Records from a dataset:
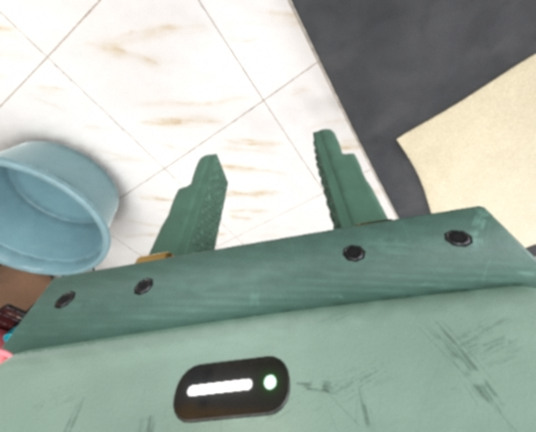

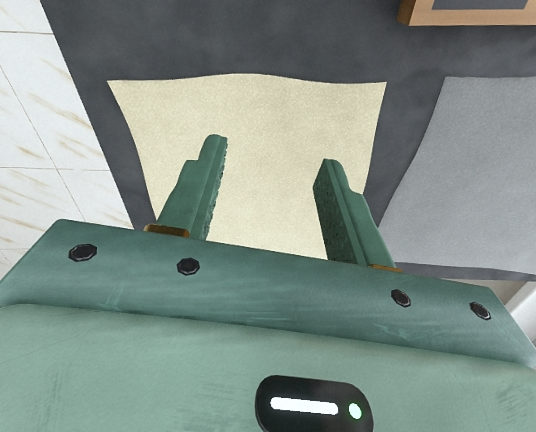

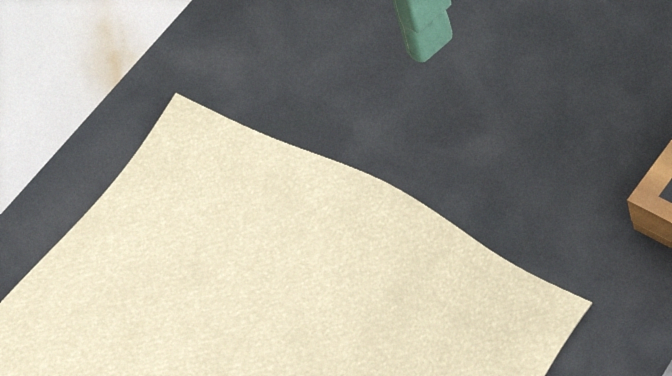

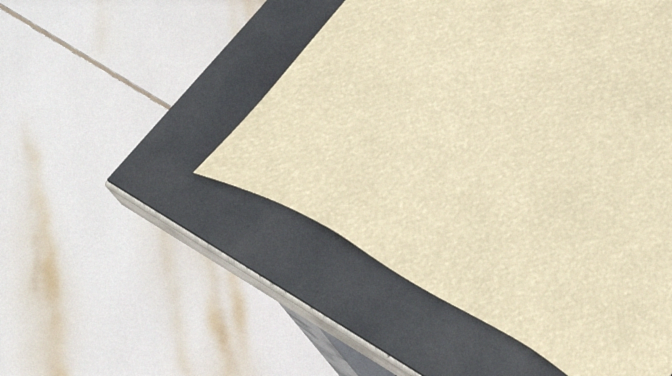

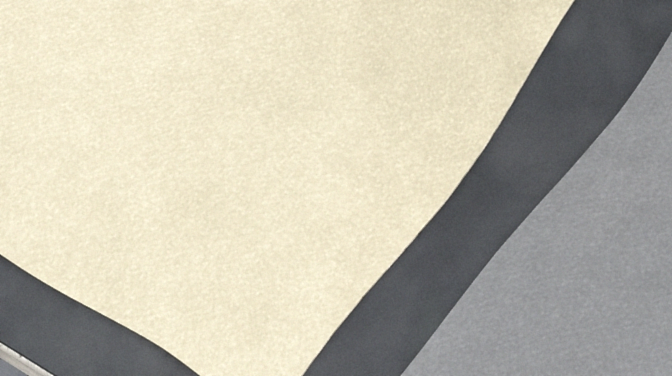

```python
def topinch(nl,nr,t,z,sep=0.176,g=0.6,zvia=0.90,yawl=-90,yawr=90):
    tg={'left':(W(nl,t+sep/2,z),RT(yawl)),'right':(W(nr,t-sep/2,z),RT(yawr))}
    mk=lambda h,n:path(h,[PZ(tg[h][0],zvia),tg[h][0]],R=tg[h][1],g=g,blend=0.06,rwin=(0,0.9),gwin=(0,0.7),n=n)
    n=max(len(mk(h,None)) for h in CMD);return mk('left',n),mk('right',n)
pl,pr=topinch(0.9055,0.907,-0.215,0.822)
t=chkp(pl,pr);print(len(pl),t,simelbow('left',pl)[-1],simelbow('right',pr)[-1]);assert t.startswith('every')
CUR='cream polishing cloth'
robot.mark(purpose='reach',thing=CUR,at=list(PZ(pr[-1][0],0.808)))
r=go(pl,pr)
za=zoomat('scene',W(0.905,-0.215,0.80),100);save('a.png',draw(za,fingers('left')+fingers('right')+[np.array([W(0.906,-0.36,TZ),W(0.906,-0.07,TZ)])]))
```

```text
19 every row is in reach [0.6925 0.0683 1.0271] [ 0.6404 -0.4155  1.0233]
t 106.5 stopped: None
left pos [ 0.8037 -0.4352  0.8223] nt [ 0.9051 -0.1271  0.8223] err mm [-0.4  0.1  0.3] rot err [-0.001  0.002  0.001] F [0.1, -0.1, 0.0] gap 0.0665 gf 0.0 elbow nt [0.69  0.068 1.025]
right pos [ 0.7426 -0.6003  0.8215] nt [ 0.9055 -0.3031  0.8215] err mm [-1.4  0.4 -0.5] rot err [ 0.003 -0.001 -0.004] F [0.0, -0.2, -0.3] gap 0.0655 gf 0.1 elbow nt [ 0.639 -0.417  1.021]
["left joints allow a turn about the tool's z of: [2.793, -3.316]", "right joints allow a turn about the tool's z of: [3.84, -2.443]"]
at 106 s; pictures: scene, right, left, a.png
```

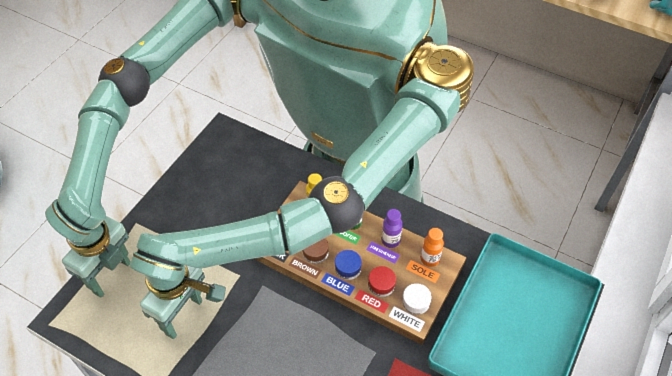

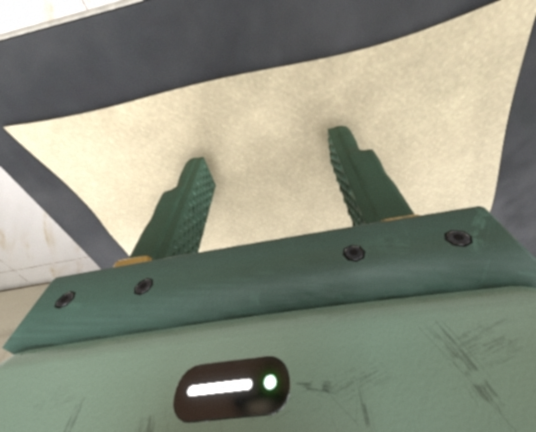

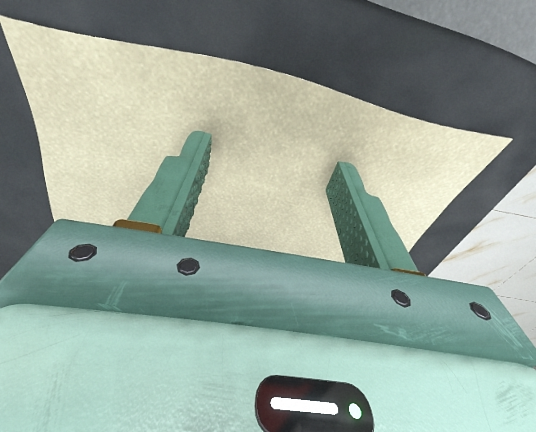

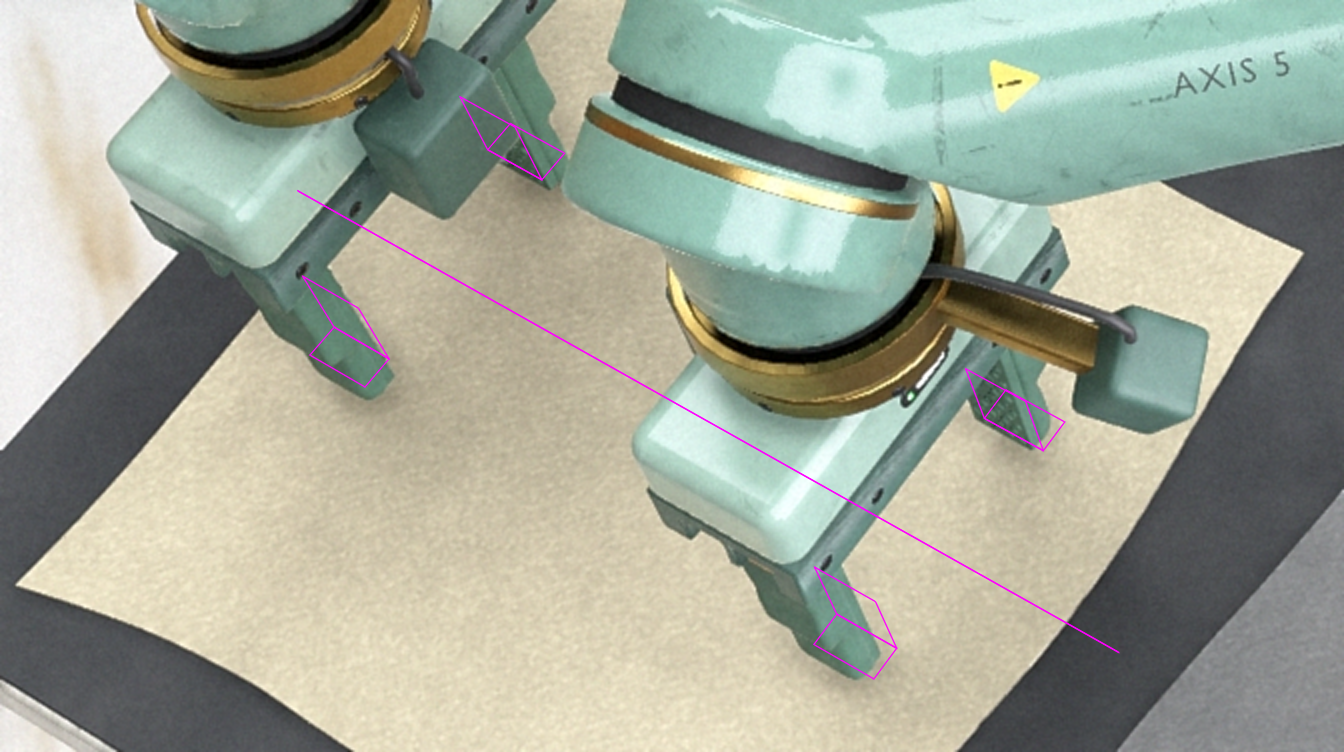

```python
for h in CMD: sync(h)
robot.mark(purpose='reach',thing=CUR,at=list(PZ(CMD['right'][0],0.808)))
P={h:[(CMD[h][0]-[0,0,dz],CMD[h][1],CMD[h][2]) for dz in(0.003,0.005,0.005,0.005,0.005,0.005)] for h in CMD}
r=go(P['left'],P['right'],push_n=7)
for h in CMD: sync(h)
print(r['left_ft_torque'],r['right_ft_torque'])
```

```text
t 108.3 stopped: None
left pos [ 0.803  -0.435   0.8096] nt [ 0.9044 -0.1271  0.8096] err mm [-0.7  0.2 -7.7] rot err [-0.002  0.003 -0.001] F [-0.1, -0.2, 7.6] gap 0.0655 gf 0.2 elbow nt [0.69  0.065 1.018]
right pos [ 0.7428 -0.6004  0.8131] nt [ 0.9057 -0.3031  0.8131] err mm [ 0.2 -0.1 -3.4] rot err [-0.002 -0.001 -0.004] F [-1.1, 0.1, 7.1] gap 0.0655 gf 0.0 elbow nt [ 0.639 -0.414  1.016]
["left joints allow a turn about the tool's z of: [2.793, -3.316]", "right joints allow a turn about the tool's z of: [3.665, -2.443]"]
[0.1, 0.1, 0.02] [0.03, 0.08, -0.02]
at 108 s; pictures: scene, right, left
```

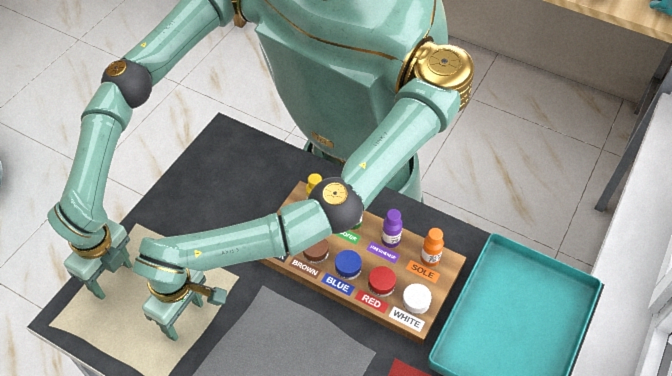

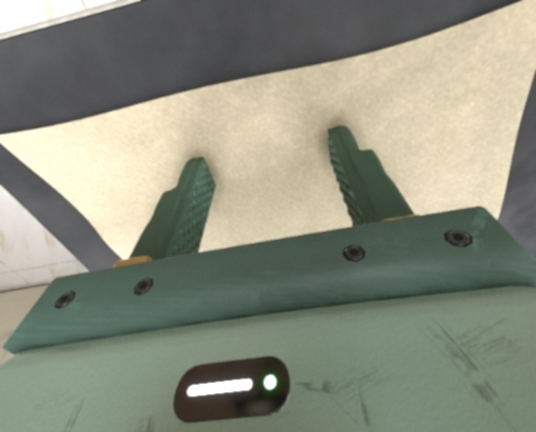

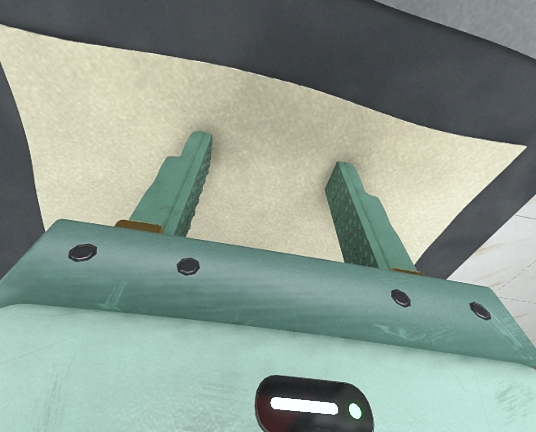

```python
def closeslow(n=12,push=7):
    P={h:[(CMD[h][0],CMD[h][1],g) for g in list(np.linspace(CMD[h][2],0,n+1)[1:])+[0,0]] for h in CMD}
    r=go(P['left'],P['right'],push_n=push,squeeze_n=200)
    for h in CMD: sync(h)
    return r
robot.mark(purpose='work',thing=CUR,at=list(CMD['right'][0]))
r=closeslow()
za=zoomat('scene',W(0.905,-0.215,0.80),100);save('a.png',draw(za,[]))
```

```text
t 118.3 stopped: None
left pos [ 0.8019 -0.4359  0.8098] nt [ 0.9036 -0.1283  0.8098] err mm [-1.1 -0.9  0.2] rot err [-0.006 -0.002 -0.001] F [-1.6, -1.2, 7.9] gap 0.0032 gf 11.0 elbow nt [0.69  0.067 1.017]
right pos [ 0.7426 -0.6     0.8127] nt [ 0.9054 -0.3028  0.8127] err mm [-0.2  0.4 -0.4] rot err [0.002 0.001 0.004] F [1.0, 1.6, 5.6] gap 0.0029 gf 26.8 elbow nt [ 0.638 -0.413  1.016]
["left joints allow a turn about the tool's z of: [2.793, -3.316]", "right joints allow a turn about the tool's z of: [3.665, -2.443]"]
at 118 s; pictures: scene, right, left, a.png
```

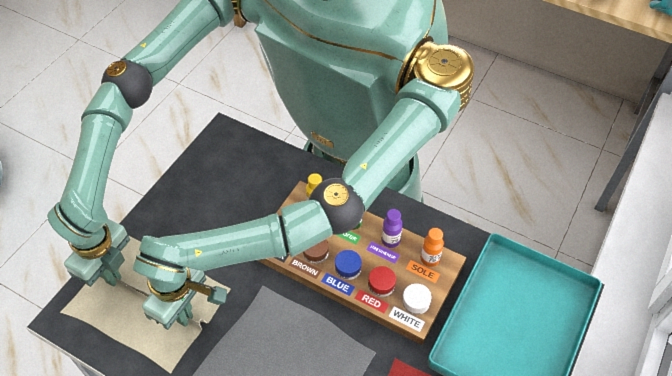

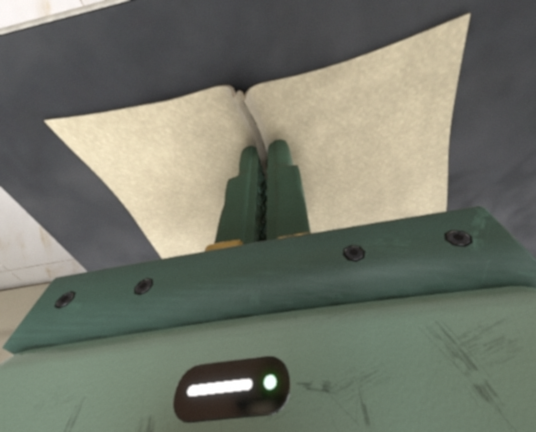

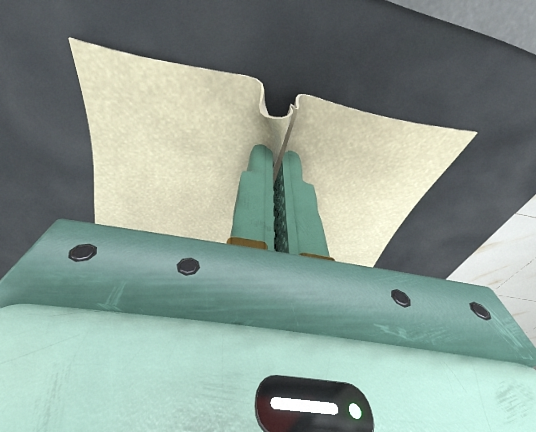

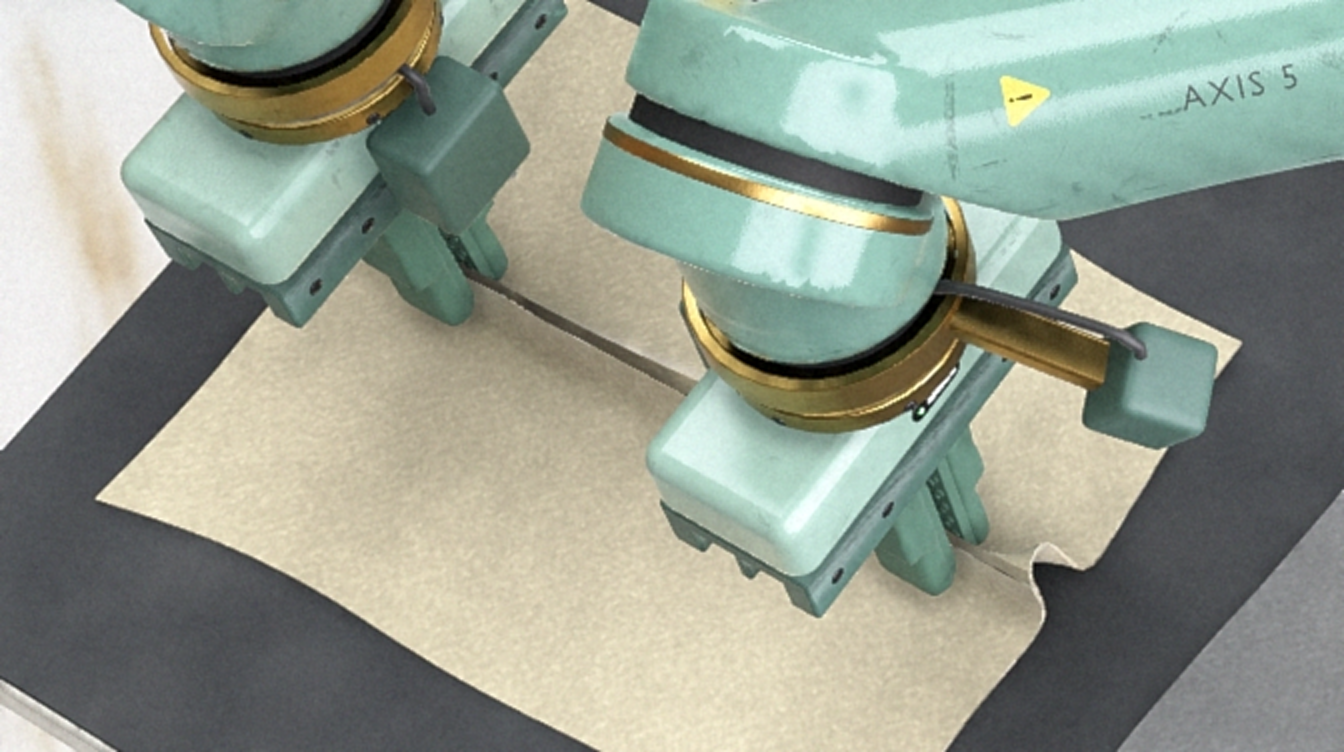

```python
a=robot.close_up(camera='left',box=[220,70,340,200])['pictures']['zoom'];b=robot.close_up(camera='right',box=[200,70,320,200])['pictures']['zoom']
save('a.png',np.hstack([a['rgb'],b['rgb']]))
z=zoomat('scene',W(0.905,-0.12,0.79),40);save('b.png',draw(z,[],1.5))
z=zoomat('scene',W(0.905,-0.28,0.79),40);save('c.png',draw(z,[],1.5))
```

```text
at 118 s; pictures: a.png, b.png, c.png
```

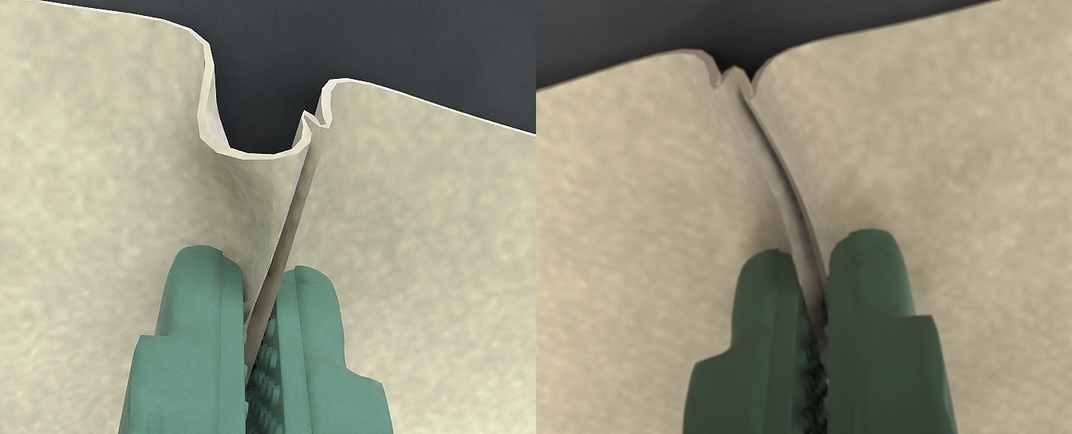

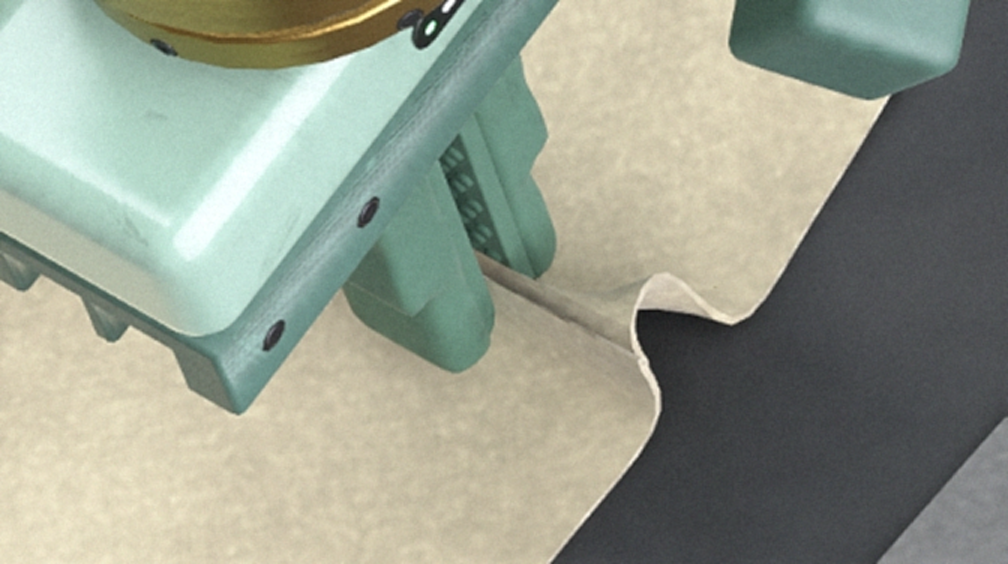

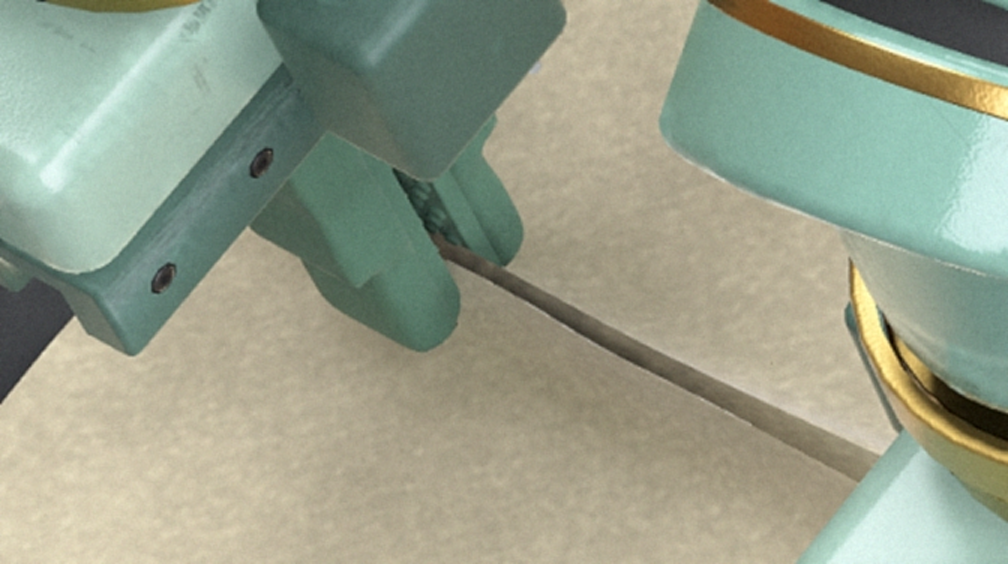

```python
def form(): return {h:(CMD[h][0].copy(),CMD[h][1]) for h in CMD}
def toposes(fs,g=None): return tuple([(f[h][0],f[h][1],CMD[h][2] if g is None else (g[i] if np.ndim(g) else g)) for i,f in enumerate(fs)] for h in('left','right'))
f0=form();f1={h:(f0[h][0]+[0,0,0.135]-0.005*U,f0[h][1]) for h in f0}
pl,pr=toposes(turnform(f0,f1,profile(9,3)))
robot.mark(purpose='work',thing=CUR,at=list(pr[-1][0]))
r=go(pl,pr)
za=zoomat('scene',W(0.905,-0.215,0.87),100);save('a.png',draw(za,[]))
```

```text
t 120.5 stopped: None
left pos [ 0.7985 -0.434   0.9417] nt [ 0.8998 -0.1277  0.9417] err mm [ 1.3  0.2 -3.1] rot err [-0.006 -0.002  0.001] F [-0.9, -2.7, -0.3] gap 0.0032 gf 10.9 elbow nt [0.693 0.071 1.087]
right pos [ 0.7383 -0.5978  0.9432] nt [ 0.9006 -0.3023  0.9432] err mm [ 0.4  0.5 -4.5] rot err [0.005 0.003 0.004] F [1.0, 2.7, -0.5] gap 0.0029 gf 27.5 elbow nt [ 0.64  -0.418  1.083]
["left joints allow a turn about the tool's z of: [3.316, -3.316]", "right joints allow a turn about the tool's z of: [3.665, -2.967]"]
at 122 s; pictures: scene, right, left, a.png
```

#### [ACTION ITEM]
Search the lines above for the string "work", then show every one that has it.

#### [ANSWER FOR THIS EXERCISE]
robot.mark(purpose='work',thing=CUR,at=list(CMD['right'][0]))
robot.mark(purpose='work',thing=CUR,at=list(pr[-1][0]))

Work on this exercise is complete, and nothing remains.